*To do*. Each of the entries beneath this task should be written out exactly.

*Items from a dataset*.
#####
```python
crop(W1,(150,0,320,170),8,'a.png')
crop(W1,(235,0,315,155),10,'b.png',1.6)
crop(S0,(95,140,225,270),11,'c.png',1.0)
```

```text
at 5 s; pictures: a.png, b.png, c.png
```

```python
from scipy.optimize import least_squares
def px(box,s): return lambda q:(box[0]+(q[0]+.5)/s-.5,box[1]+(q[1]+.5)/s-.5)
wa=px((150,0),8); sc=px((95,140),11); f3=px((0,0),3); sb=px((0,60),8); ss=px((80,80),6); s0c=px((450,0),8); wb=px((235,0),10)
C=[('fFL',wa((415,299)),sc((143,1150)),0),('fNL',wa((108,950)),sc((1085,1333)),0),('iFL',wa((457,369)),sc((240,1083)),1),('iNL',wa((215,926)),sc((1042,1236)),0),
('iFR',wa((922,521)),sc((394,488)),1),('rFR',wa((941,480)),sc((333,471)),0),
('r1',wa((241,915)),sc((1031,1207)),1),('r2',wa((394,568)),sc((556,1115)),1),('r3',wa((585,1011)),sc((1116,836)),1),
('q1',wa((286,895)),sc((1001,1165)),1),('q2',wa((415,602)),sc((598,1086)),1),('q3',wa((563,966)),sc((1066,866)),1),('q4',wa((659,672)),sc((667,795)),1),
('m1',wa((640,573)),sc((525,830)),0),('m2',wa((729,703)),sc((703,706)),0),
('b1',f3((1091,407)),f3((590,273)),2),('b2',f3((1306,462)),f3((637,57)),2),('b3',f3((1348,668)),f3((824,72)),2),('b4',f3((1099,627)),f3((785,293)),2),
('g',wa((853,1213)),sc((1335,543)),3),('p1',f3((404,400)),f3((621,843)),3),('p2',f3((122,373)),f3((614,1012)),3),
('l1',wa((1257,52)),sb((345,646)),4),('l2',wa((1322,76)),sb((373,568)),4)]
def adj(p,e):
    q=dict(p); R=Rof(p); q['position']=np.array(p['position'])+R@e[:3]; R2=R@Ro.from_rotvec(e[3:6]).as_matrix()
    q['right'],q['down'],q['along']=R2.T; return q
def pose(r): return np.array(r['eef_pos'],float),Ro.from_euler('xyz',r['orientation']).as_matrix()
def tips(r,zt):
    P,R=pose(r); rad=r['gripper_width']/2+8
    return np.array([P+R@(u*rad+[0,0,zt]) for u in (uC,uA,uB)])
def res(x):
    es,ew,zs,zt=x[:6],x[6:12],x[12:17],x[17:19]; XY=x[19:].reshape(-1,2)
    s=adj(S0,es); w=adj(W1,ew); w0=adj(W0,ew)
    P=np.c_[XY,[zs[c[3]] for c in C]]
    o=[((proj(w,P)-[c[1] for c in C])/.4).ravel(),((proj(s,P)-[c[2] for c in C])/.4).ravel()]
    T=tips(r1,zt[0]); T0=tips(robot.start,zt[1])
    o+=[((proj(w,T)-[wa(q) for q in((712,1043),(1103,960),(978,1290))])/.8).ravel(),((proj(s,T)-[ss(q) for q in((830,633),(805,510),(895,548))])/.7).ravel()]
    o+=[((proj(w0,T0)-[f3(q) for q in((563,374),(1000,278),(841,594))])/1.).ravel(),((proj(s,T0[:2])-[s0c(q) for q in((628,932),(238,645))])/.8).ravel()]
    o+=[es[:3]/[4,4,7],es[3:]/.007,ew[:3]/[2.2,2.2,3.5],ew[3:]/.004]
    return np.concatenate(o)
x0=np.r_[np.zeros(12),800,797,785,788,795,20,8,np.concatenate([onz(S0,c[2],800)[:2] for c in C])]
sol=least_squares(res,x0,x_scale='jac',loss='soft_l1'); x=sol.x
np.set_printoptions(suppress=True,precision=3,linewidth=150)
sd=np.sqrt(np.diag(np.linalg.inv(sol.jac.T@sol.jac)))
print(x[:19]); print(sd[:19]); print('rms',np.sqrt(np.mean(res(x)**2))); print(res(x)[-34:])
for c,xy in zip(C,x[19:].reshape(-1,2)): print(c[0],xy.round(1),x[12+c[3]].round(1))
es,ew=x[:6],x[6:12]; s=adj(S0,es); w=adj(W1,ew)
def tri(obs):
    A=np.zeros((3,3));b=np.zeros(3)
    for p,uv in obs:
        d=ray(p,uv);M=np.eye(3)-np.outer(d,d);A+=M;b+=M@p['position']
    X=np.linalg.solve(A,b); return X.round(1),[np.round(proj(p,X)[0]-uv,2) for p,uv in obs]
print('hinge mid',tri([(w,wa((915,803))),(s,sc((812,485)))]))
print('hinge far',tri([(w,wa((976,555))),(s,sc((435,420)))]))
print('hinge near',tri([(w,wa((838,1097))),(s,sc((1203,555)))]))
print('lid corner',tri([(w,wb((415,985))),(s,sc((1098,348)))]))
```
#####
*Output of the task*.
```python
crop(W1,(150,0,320,170),8,'a.png')
crop(W1,(235,0,315,155),10,'b.png',1.6)
crop(S0,(95,140,225,270),11,'c.png',1.0)
```

```text
at 5 s; pictures: a.png, b.png, c.png
```

```python
from scipy.optimize import least_squares
def px(box,s): return lambda q:(box[0]+(q[0]+.5)/s-.5,box[1]+(q[1]+.5)/s-.5)
wa=px((150,0),8); sc=px((95,140),11); f3=px((0,0),3); sb=px((0,60),8); ss=px((80,80),6); s0c=px((450,0),8); wb=px((235,0),10)
C=[('fFL',wa((415,299)),sc((143,1150)),0),('fNL',wa((108,950)),sc((1085,1333)),0),('iFL',wa((457,369)),sc((240,1083)),1),('iNL',wa((215,926)),sc((1042,1236)),0),
('iFR',wa((922,521)),sc((394,488)),1),('rFR',wa((941,480)),sc((333,471)),0),
('r1',wa((241,915)),sc((1031,1207)),1),('r2',wa((394,568)),sc((556,1115)),1),('r3',wa((585,1011)),sc((1116,836)),1),
('q1',wa((286,895)),sc((1001,1165)),1),('q2',wa((415,602)),sc((598,1086)),1),('q3',wa((563,966)),sc((1066,866)),1),('q4',wa((659,672)),sc((667,795)),1),
('m1',wa((640,573)),sc((525,830)),0),('m2',wa((729,703)),sc((703,706)),0),
('b1',f3((1091,407)),f3((590,273)),2),('b2',f3((1306,462)),f3((637,57)),2),('b3',f3((1348,668)),f3((824,72)),2),('b4',f3((1099,627)),f3((785,293)),2),
('g',wa((853,1213)),sc((1335,543)),3),('p1',f3((404,400)),f3((621,843)),3),('p2',f3((122,373)),f3((614,1012)),3),
('l1',wa((1257,52)),sb((345,646)),4),('l2',wa((1322,76)),sb((373,568)),4)]
def adj(p,e):
    q=dict(p); R=Rof(p); q['position']=np.array(p['position'])+R@e[:3]; R2=R@Ro.from_rotvec(e[3:6]).as_matrix()
    q['right'],q['down'],q['along']=R2.T; return q
def pose(r): return np.array(r['eef_pos'],float),Ro.from_euler('xyz',r['orientation']).as_matrix()
def tips(r,zt):
    P,R=pose(r); rad=r['gripper_width']/2+8
    return np.array([P+R@(u*rad+[0,0,zt]) for u in (uC,uA,uB)])
def res(x):
    es,ew,zs,zt=x[:6],x[6:12],x[12:17],x[17:19]; XY=x[19:].reshape(-1,2)
    s=adj(S0,es); w=adj(W1,ew); w0=adj(W0,ew)
    P=np.c_[XY,[zs[c[3]] for c in C]]
    o=[((proj(w,P)-[c[1] for c in C])/.4).ravel(),((proj(s,P)-[c[2] for c in C])/.4).ravel()]
    T=tips(r1,zt[0]); T0=tips(robot.start,zt[1])
    o+=[((proj(w,T)-[wa(q) for q in((712,1043),(1103,960),(978,1290))])/.8).ravel(),((proj(s,T)-[ss(q) for q in((830,633),(805,510),(895,548))])/.7).ravel()]
    o+=[((proj(w0,T0)-[f3(q) for q in((563,374),(1000,278),(841,594))])/1.).ravel(),((proj(s,T0[:2])-[s0c(q) for q in((628,932),(238,645))])/.8).ravel()]
    o+=[es[:3]/[4,4,7],es[3:]/.007,ew[:3]/[2.2,2.2,3.5],ew[3:]/.004]
    return np.concatenate(o)
x0=np.r_[np.zeros(12),800,797,785,788,795,20,8,np.concatenate([onz(S0,c[2],800)[:2] for c in C])]
sol=least_squares(res,x0,x_scale='jac',loss='soft_l1'); x=sol.x
np.set_printoptions(suppress=True,precision=3,linewidth=150)
sd=np.sqrt(np.diag(np.linalg.inv(sol.jac.T@sol.jac)))
print(x[:19]); print(sd[:19]); print('rms',np.sqrt(np.mean(res(x)**2))); print(res(x)[-34:])
for c,xy in zip(C,x[19:].reshape(-1,2)): print(c[0],xy.round(1),x[12+c[3]].round(1))
es,ew=x[:6],x[6:12]; s=adj(S0,es); w=adj(W1,ew)
def tri(obs):
    A=np.zeros((3,3));b=np.zeros(3)
    for p,uv in obs:
        d=ray(p,uv);M=np.eye(3)-np.outer(d,d);A+=M;b+=M@p['position']
    X=np.linalg.solve(A,b); return X.round(1),[np.round(proj(p,X)[0]-uv,2) for p,uv in obs]
print('hinge mid',tri([(w,wa((915,803))),(s,sc((812,485)))]))
print('hinge far',tri([(w,wa((976,555))),(s,sc((435,420)))]))
print('hinge near',tri([(w,wa((838,1097))),(s,sc((1203,555)))]))
print('lid corner',tri([(w,wb((415,985))),(s,sc((1098,348)))]))
```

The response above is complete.